S’agissant par ailleurs de la question de la caducité de la déclaration d’appel suite à l’avis notifié par le greffe aux parties le 19 juillet 2024, il convient d’observer que le syndicat des copropriétaires du [Adresse 2] avait constitué maître Roselyne Simon-Thibaud en qualité d’avocat le 7 mai 2024 suite à quoi maître Pierre-Yves Imperatore lui a notifié la déclaration d’appel, et que la SCI [Adresse 2] a constitué maitre Vincent Ehrenfeld le 22 juillet 2024, suite à quoi maître Pierre-Yves Imperatore lui a notifié la déclaration d’appel et ses premières conclusions datées du même jour.
Il n’y a donc pas lieu de prononcer cette caducité.

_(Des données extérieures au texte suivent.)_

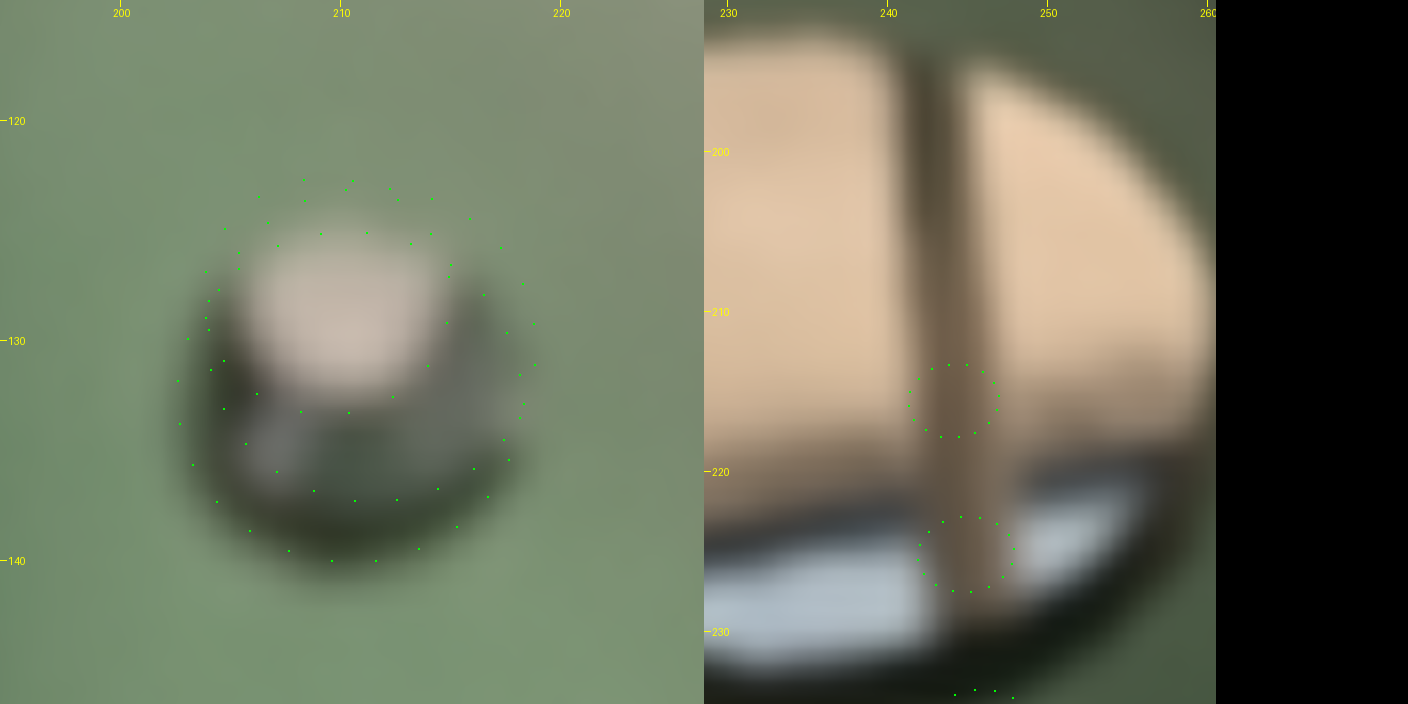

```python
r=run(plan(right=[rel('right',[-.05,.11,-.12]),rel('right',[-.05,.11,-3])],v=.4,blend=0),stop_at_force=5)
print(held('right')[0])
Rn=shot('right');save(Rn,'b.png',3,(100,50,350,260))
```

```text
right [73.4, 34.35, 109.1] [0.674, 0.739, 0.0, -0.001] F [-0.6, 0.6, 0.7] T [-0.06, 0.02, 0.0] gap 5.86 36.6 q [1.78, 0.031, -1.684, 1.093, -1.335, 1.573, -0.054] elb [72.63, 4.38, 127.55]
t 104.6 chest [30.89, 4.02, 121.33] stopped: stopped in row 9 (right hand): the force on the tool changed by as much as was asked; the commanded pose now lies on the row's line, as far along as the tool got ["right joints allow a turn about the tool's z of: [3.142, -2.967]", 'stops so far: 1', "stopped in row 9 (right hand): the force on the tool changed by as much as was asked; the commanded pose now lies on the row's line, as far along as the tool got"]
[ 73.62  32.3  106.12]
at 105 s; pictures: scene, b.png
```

La société Axa France Iard qui a initié la présente procédure d’incident et dont la déclaration d’appel est partiellement irrecevable sera condamnée aux dépens de l’incident ainsi qu’à payer au syndicat des copropriétaires du [Adresse 2] une indemnité au titre des frais irrépétibles exposés.
PAR CES MOTIFS
— Rejetons la demande de nullité de l’acte du 29 octobre 2019 portant signification du jugement rendu le 15 octobre 2019 par le tribunal de grande instance de Nice, présentée par la société Axa France Iard ;
— Déclarons irrecevable comme tardif l’appel formé le 22 avril 2024 par la société Axa France Iard à l’encontre du jugement mixte rendu le 15 octobre 2019 par le tribunal de grande instance de Nice, régulièrement signifié le 29 octobre 2019 ;
— Disons n’y avoir lieu à caducité de la déclaration d’appel en ce qu’elle vise le jugement rendu le 26 mars 2024 par le tribunal judiciaire de Nice ;
— Condamnons la société Axa France Iard à payer au syndicat des copropriétaires du [Adresse 2] une indemnité de 2 000 euros sur le fondement de l’article 700 du code de procédure civile ;
— Condamnons la société Axa France Iard aux dépens de l’incident.